Reynolds had driven down from his home in Petaluma for several pitch meetings and to fine-tune a TV script with actor-producer David Steinberg at Warner Bros. Studios. The decision about what to do after his short life in the theater was not, he recalls, altogether harrowing, fueled as it was by a $750,000 (his figure) deal to develop a TV sitcom for NBC.

“All three networks wanted me to work for them,” Reynolds said. “The sitcom deal I made with NBC was for six episodes of a series called ‘My Family,’ which dealt with a guy who has had a dysfunctional childhood and buys the house he grew up in. Every episode with his 6- and 16-year-old kids was supposed to be a flashback in which he remembers what led to his dysfunctionality. To me, it was more than a sitcom.”

It was also, apparently, more than NBC had bargained for--if bargain is the right word. Reynolds says that he warned NBC Entertainment President Warren Littlefield that the show wouldn’t test well--and that Littlefield’s reply was that it didn’t matter. In the series pilot, Reynolds showed the father coming home drunk and beating up the mother. The kids are watching a TV sitcom and turn up the volume. Their faces are stone as they listen to the laugh track.

“Warren said that that scene upset his 8-year-old daughter,” Reynolds recalls. “I told him, ‘I didn’t write this for your 8-year-old.
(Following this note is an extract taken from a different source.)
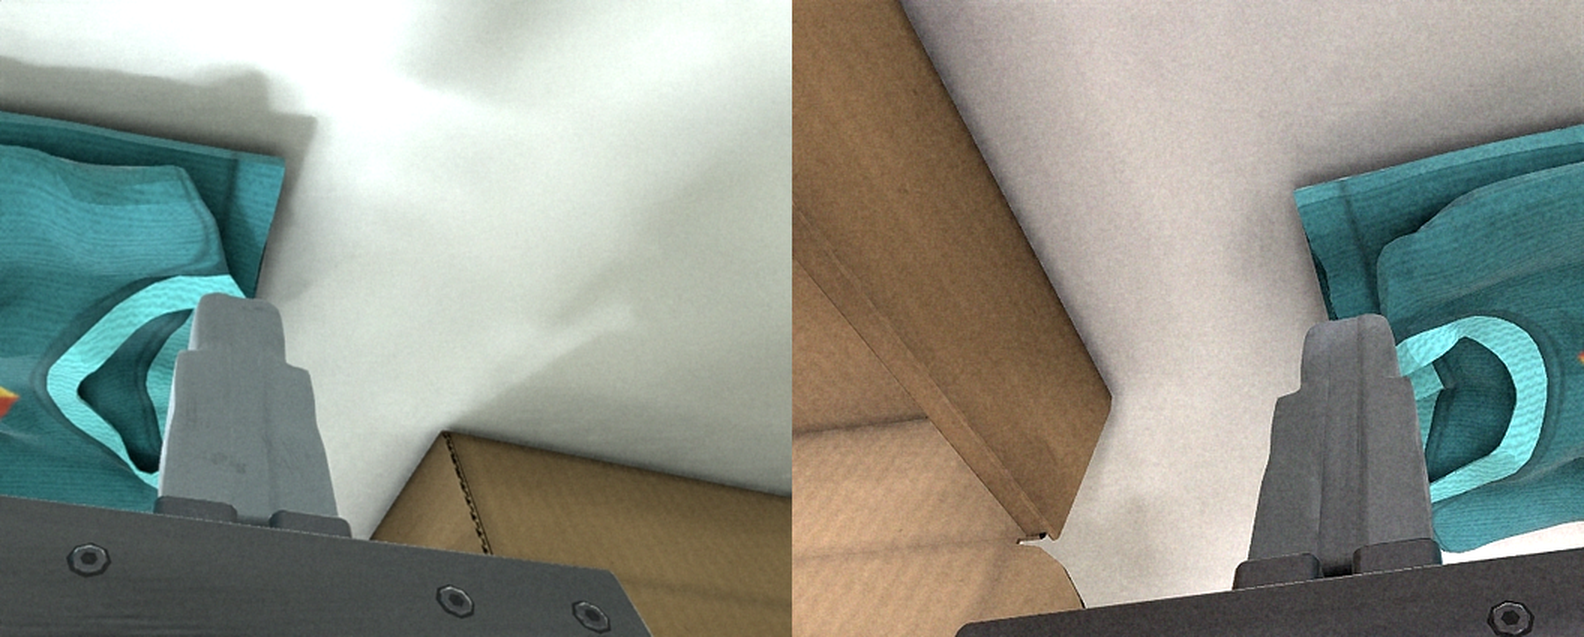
I wrote it for adults. Do you mean to tell me an 8-year-old determines your network policy?’ ”

“Yes, she’s in charge of programming,” Littlefield scoffed in an interview, as if to say, “ Yeah , sure. “ “Many of our shows are what you’d call adult comedy, but we were looking to fill the 8 o’clock slot where you don’t want something aimed at a narrow audience. We wanted to appeal not just to children, but to parents and even grandparents. The truth is, it was a weak pilot.”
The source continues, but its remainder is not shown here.